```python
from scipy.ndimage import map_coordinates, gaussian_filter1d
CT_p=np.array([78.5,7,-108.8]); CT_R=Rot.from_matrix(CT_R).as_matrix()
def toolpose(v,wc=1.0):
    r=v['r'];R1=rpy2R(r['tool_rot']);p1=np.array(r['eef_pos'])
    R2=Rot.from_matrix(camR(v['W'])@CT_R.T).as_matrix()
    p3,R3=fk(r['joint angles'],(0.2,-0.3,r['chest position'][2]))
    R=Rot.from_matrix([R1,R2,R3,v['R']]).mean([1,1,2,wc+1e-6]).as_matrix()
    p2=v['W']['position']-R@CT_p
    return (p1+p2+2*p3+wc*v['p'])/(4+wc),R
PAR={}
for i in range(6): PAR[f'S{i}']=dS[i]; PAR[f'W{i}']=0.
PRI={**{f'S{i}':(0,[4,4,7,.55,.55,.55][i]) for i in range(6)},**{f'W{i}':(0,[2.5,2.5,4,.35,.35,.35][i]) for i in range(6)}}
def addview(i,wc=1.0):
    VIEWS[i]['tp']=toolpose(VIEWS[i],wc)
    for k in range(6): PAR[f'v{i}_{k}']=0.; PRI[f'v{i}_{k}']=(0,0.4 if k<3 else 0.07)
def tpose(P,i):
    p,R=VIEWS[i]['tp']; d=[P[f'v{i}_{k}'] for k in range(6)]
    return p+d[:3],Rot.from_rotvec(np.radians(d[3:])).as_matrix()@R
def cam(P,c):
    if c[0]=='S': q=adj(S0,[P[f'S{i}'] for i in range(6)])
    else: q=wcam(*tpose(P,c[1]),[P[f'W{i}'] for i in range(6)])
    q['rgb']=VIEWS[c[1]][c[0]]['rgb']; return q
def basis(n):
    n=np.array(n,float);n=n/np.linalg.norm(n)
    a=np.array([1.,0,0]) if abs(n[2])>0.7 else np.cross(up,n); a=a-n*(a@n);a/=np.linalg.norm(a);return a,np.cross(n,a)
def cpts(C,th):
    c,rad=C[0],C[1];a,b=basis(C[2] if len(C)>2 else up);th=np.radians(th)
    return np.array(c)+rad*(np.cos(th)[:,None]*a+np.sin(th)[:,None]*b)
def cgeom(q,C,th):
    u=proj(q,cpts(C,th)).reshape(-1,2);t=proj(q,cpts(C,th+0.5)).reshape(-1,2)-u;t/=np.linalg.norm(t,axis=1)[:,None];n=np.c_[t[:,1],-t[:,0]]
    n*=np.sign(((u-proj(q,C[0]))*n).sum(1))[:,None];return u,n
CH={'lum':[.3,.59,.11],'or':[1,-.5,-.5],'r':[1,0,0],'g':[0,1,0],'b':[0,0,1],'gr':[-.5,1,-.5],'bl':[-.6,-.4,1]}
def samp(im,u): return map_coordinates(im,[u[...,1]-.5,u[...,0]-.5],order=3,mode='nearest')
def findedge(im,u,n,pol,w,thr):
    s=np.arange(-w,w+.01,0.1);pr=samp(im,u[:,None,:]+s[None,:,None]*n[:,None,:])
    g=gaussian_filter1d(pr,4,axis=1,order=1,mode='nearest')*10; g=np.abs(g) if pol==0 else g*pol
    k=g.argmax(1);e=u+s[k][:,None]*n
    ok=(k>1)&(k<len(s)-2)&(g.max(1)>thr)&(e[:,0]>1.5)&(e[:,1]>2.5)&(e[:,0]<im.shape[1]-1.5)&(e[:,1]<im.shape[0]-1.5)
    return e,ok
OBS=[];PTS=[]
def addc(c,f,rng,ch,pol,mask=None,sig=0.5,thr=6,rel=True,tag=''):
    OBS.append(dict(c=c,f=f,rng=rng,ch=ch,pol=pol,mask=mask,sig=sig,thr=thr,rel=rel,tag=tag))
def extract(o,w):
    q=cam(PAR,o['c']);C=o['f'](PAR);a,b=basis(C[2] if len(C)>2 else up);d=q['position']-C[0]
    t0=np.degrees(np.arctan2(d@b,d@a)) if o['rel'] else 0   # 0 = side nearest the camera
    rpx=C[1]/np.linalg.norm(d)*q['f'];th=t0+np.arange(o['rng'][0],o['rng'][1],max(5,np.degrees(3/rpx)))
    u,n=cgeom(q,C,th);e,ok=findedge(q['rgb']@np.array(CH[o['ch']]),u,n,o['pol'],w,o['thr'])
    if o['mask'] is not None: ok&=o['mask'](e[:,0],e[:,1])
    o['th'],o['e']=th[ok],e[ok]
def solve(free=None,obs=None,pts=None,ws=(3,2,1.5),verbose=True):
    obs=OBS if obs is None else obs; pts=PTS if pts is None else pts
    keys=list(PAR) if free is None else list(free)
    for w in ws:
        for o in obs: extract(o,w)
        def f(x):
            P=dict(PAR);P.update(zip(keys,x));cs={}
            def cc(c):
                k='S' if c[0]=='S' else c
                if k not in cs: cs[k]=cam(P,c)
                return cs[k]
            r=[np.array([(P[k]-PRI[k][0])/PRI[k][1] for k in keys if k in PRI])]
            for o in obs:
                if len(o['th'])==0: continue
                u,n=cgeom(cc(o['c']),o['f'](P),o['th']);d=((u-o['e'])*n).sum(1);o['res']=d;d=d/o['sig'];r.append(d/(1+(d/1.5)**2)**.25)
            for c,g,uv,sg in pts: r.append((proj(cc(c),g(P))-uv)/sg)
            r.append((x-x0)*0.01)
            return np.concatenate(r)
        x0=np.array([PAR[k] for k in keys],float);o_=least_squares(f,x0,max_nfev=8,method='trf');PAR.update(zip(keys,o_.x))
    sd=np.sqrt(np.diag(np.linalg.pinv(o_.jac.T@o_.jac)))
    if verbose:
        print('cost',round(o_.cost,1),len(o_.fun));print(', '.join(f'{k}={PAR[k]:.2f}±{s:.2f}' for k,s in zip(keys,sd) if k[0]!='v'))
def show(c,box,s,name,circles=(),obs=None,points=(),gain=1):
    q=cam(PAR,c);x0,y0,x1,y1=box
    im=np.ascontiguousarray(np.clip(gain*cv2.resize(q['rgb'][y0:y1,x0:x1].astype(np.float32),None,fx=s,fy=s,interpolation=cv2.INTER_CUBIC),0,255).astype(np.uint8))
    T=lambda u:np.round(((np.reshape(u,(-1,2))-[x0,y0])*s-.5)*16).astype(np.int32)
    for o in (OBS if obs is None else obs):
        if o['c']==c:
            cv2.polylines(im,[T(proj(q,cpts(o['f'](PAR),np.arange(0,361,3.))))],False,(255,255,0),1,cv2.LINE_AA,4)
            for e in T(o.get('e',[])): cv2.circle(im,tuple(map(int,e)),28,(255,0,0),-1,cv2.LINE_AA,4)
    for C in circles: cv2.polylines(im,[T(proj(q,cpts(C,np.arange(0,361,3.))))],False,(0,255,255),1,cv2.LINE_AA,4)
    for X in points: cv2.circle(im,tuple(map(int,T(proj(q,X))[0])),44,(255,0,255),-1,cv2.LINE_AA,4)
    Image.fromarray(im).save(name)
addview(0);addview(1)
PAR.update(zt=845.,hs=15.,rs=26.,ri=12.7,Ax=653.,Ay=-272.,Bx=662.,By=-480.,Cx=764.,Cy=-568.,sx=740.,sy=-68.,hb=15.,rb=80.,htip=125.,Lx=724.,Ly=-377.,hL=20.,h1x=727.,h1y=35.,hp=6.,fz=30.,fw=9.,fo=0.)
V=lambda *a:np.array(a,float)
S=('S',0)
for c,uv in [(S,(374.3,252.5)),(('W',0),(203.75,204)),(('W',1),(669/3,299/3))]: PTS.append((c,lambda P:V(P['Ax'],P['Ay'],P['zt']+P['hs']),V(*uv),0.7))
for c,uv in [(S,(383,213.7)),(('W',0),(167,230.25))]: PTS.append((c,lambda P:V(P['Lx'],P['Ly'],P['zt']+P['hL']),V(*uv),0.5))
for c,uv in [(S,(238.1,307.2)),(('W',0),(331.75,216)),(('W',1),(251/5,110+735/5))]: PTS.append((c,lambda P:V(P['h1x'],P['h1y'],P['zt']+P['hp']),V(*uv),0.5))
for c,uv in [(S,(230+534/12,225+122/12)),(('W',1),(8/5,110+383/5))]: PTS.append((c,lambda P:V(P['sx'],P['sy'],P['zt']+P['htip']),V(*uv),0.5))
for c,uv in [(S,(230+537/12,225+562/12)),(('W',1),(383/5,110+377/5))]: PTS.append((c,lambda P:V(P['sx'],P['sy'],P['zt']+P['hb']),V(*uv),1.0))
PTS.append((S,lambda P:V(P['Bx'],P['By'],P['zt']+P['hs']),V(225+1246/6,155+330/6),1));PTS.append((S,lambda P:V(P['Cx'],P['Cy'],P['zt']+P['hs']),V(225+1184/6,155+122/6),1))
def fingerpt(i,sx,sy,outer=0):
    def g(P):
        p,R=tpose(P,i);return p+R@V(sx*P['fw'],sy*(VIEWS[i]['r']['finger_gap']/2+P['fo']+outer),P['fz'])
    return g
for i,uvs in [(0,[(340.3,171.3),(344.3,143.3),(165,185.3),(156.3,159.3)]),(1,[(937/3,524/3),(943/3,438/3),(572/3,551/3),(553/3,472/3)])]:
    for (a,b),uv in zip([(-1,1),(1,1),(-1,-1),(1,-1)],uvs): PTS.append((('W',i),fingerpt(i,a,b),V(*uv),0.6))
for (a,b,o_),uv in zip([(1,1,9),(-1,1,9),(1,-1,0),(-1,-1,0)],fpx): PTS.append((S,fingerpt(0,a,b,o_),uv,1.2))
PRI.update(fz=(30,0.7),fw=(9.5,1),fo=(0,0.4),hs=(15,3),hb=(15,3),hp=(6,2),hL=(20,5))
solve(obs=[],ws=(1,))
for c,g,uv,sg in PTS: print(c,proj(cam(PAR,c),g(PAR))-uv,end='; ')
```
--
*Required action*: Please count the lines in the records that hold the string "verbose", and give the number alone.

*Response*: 2